What neither Volodin’s messaging nor the Kremlin’s broader communications acknowledge is the mechanism that makes the EU’s drone funding relevant to Baltic airspace at all. Ukraine’s long-range drones are targeting Russian oil export infrastructure — the ports of Ust-Luga and Primorsk on the Baltic Sea, facilities that provide a significant share of Russia’s hard currency revenues. The stray incursions into Baltic and Finnish airspace began in March 2026 and have continued, with each attributed by investigators to Russian jamming of the drones’ guidance systems. AeroTime reported the EU’s 6 billion euro drone commitment is designed to sustain that campaign; whether it also sustains the electromagnetic battlefield conditions that produce the overspill is a question that European defense planners have not resolved publicly.
Latvia’s Drone Coalition contribution — 20 million euros and nearly 5,000 drones delivered to Ukraine in 2024 alone — makes it simultaneously a funder of the strikes and a victim of their atmospheric byproducts. That tension was not lost on Latvian President Edgars Rinkevics, who in late May called on Brussels to consider additional financial support for frontline regions absorbing the costs of drone overspill. What Rinkevics wanted and what Volodin was saying were, in a narrow mechanical sense, pointing at the same problem. They reached opposite conclusions about who was responsible for it.

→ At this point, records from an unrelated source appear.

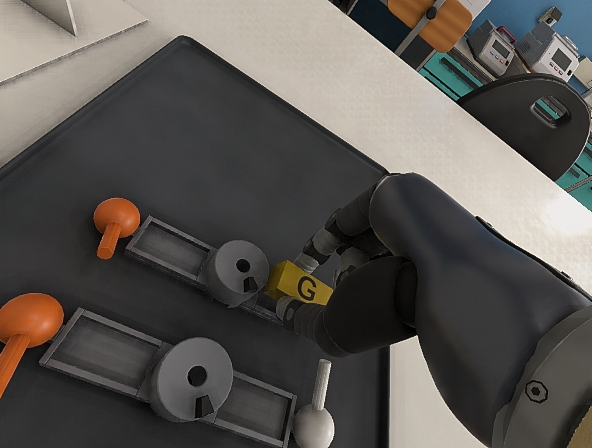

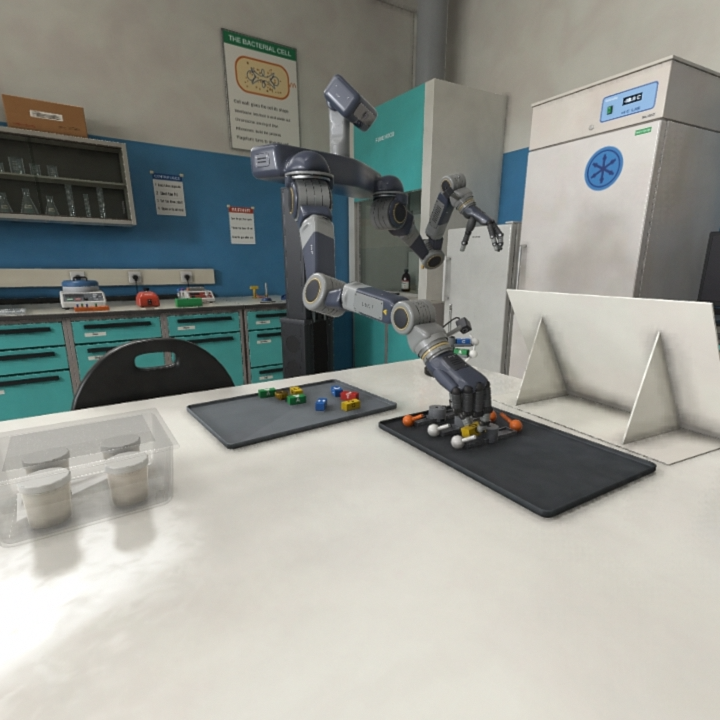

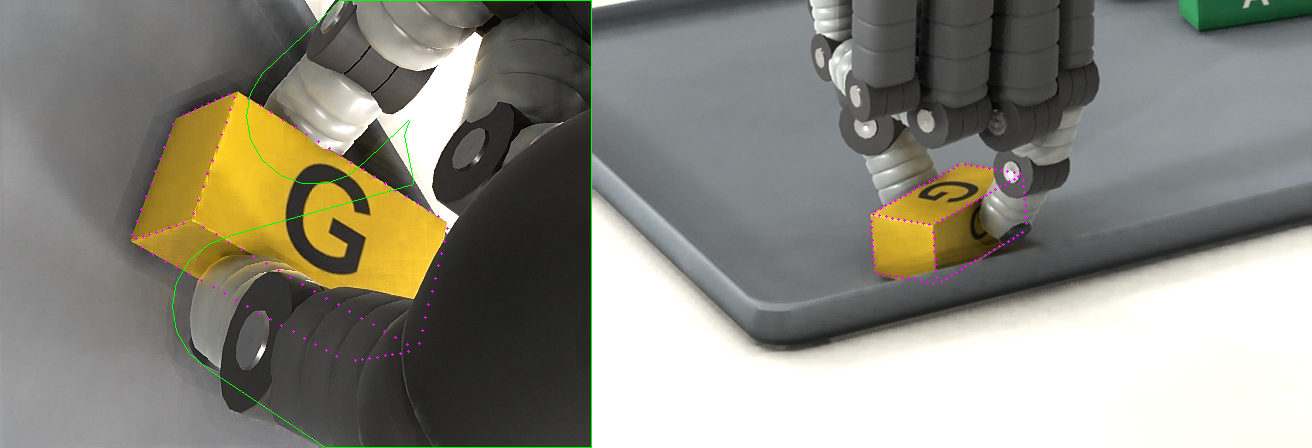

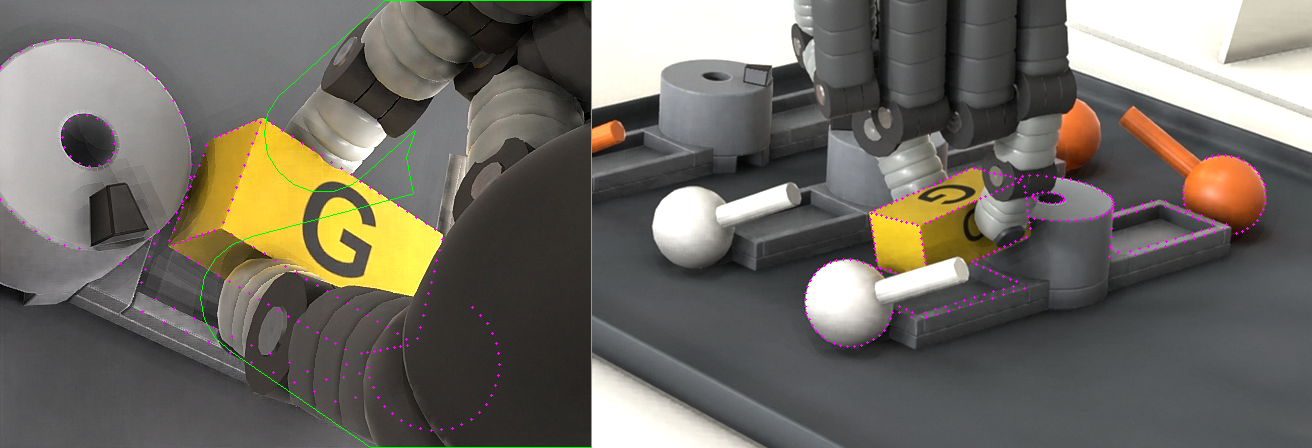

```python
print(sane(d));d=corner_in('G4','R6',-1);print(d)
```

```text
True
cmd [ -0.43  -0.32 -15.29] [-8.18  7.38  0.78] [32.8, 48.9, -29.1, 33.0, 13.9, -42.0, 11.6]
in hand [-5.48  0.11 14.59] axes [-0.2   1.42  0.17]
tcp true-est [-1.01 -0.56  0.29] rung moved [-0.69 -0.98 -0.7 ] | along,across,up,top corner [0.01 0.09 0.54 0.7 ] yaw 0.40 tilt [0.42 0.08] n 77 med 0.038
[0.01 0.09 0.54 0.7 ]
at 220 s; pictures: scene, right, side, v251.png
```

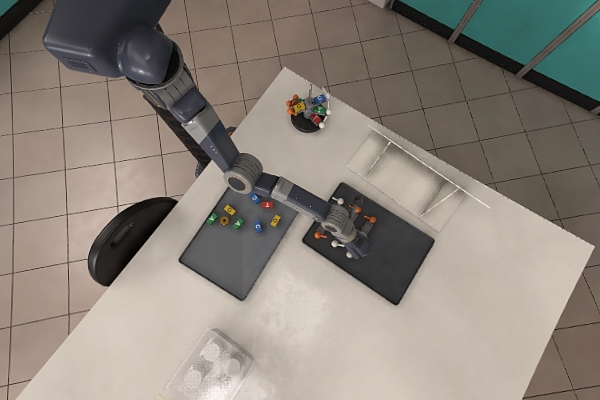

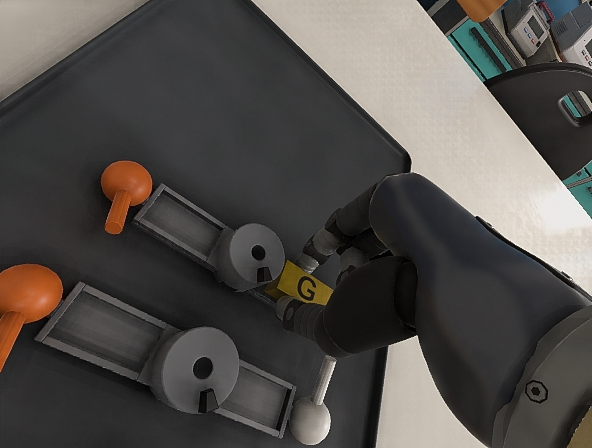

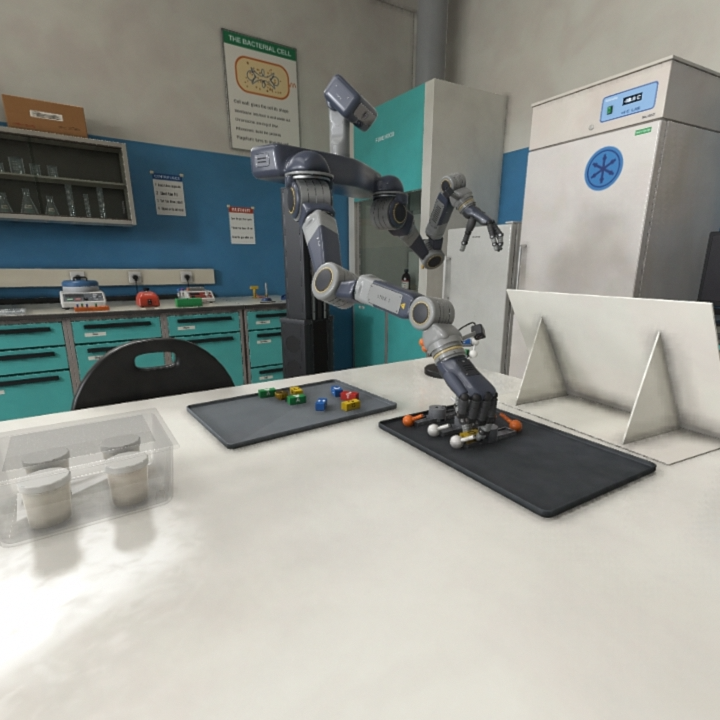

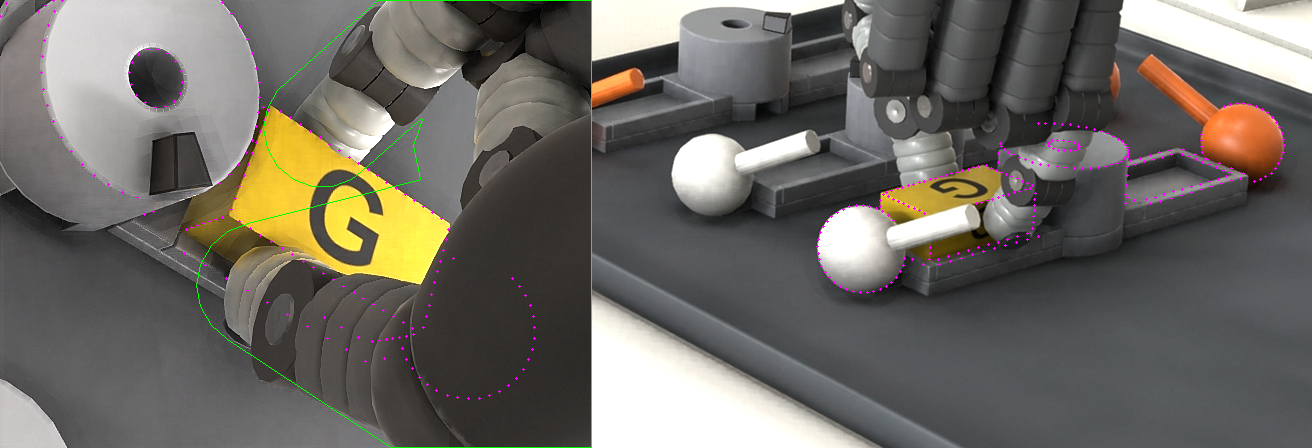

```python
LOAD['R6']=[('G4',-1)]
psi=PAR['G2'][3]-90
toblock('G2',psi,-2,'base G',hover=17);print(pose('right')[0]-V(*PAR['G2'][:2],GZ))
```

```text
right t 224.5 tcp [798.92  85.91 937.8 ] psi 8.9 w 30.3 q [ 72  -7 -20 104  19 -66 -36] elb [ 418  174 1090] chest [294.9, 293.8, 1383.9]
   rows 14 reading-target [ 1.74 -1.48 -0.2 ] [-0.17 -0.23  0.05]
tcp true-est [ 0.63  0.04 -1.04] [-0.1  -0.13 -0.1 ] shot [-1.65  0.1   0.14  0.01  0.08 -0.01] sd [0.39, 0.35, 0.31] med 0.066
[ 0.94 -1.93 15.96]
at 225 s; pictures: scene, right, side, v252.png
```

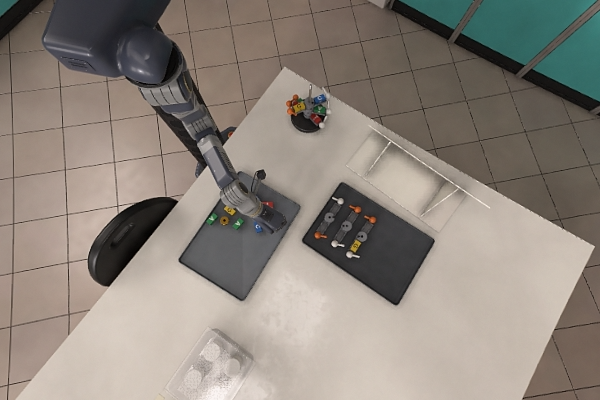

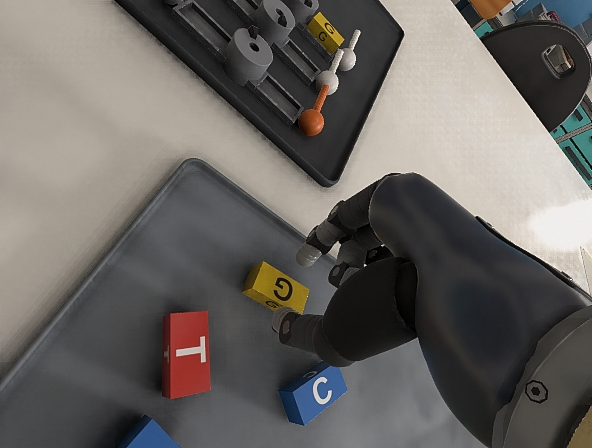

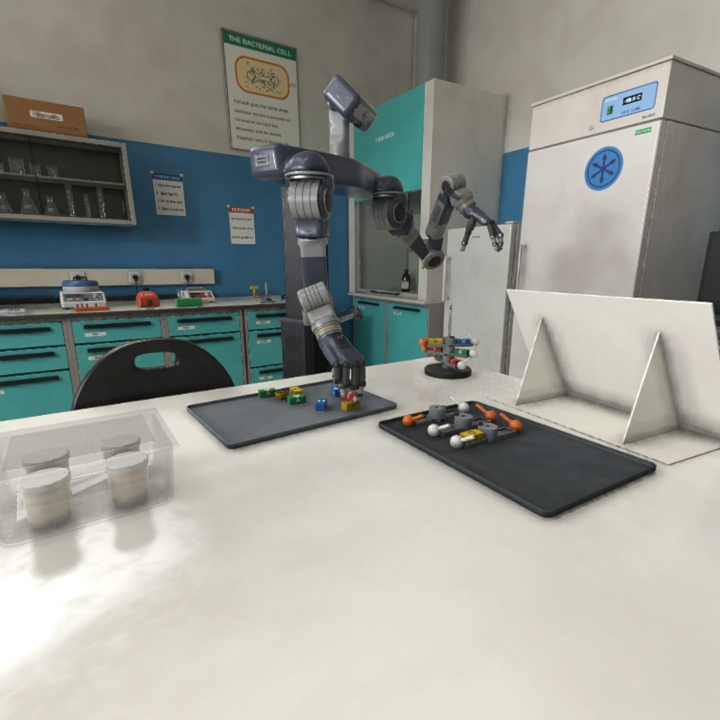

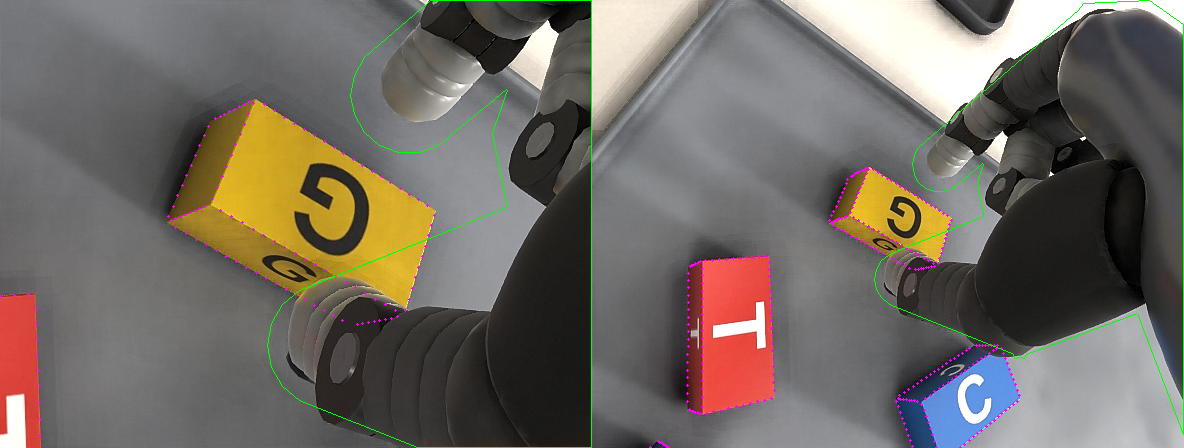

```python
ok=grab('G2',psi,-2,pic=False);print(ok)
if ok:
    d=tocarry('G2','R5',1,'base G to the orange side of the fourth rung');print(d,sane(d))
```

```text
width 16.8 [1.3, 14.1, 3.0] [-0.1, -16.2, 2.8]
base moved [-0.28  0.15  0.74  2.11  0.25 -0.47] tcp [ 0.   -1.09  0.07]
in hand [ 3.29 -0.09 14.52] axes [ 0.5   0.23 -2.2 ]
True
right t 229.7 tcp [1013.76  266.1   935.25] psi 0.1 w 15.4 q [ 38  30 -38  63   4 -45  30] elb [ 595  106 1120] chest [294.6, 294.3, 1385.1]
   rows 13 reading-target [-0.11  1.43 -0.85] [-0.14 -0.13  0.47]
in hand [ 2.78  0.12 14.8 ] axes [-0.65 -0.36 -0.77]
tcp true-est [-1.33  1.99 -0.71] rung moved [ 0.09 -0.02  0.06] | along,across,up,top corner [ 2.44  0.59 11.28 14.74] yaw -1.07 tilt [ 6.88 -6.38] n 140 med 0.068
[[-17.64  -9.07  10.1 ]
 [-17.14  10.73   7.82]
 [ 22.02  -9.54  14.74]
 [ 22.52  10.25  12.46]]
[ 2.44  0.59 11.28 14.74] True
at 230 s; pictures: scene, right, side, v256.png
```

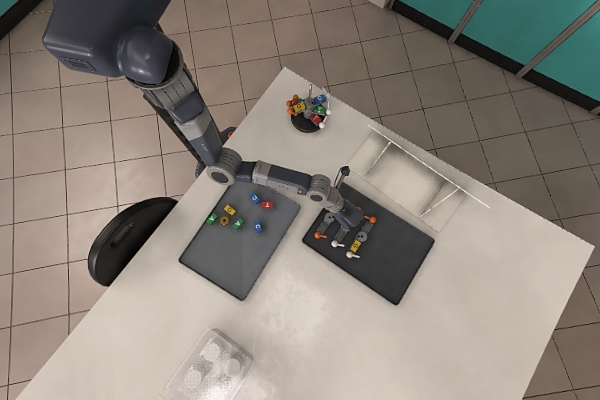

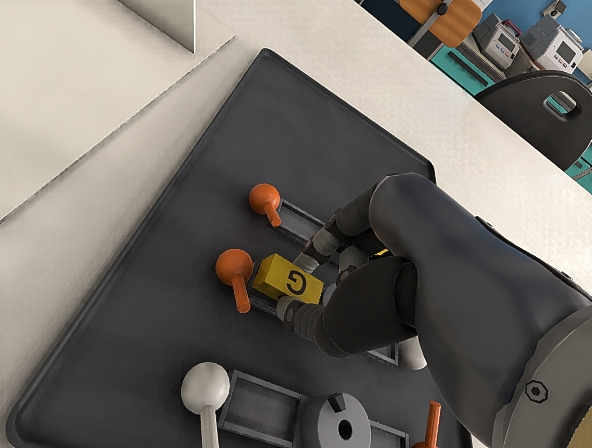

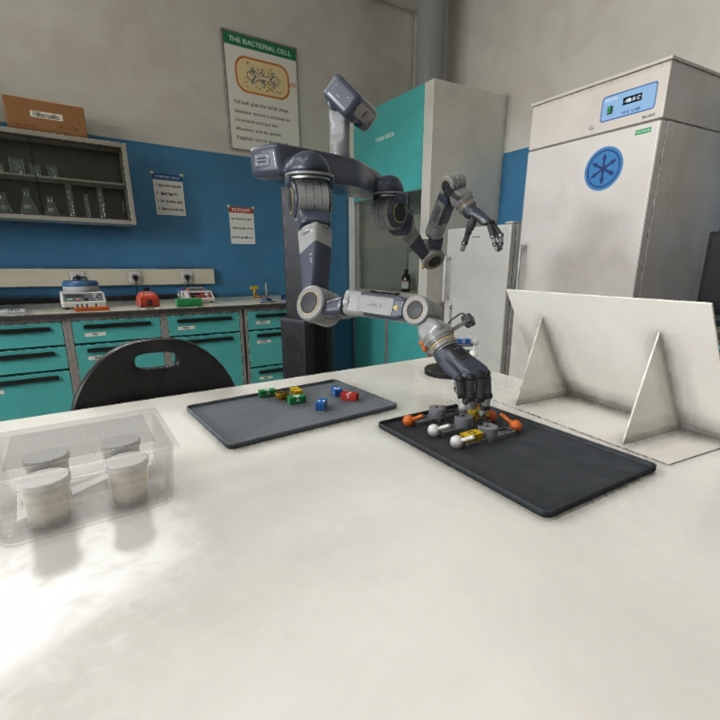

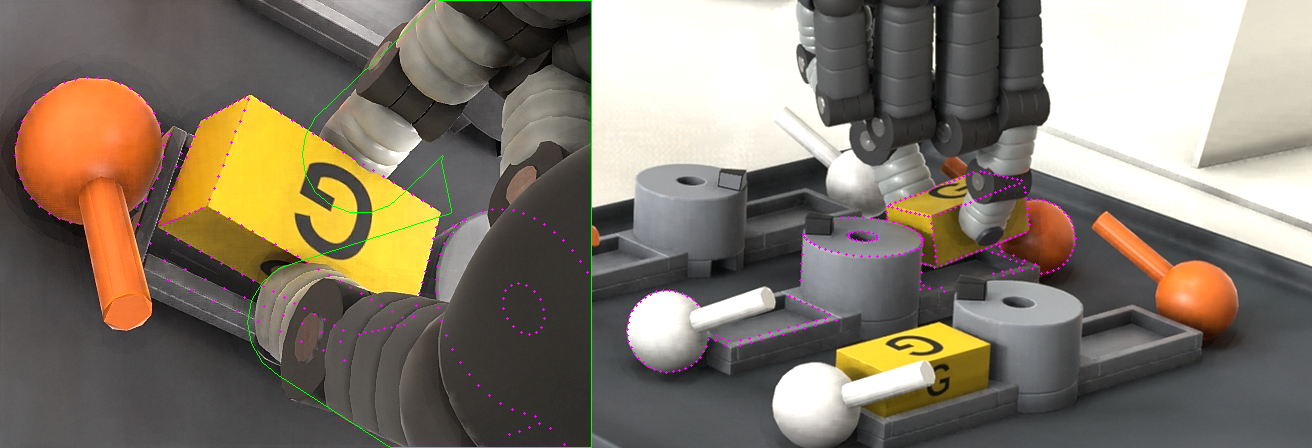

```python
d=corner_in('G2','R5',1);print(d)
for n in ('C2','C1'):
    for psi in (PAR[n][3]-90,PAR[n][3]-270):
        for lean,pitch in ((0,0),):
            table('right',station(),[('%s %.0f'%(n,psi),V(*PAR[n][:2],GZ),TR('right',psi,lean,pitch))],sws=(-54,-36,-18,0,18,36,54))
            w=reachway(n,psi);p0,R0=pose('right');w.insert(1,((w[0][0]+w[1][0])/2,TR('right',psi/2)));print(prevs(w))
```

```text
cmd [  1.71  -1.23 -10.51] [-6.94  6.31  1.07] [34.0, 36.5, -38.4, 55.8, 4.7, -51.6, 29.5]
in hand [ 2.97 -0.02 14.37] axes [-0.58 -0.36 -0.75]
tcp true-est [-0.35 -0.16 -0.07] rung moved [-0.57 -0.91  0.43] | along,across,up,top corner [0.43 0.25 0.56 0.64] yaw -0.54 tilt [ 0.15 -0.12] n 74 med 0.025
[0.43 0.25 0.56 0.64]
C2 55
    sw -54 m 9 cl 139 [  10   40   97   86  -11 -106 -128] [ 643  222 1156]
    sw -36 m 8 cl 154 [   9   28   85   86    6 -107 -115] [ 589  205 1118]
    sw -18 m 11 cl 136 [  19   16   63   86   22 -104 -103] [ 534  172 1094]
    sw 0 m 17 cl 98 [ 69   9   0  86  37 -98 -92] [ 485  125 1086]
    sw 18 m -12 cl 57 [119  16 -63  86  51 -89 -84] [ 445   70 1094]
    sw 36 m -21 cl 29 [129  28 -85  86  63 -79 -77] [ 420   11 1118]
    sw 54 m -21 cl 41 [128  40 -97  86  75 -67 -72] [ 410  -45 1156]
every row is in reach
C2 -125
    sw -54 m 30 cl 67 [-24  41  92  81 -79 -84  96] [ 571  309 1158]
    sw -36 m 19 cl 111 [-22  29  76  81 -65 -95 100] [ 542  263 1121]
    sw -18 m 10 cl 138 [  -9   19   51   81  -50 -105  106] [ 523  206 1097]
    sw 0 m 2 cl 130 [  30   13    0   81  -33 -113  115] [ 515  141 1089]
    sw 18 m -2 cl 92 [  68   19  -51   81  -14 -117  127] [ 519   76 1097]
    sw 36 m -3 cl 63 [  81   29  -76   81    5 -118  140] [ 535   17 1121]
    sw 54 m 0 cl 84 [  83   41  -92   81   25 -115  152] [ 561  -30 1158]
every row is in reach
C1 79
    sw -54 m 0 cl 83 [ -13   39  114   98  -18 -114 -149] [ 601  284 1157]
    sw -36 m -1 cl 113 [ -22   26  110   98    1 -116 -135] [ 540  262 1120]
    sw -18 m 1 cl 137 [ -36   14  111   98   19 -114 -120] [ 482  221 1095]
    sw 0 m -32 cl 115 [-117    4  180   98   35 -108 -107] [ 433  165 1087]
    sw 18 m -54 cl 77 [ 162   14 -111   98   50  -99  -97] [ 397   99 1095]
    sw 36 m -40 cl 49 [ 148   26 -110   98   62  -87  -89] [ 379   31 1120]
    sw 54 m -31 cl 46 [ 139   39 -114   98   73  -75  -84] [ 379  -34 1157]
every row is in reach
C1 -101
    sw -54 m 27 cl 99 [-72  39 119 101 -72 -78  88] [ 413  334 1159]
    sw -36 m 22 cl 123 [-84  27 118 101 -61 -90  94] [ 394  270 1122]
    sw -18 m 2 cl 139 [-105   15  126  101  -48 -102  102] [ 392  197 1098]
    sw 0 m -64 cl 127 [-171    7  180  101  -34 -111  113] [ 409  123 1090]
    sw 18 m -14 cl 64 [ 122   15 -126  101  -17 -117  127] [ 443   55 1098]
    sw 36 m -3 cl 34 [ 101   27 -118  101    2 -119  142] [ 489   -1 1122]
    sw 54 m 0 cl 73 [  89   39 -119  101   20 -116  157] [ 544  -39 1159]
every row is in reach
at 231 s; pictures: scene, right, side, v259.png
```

The drone that flew into Latvian airspace Monday was shot down. The fragments came down somewhere in eastern Latvia. A second, in Moldova, struck a field. Whether either carries the same weight as a propaganda instrument as it does as a genuine security incident likely depends on which map you are reading from.
What is not yet clear: which specific Ukrainian drone model was intercepted over Latvia, how long the jamming corridor that diverted it extended, and whether Monday’s incident will prompt the same level of political consequence in Riga that the May 7 strike in Rēzekne produced. The Latvian government that collapsed after that incident is only weeks old. It has not said whether it will seek a formal NATO response beyond Monday’s interception, or whether Monday’s event is, in the alliance’s current calculus, simply the cost of a war being fought along a corridor that runs very close to EU territory.
Volodin, for his part, has found a reliable rhetorical loop. He made nearly identical arguments in 2023 about the United States financing the collapse of European economies. The form is the same: identify a European loss, attach it to a European decision to support Ukraine, present the connection as inevitable and self-inflicted. The drone incidents give that frame a more literal grounding than it has previously had. Whether that grounding holds up to scrutiny is a different matter, but in the hours after a NATO jet fires a missile over Latvian soil, the distinction can be harder to make than it should be.
Latvia is still processing what the May drone strike cost it politically. Monday’s intercept suggests it is not yet done paying that price.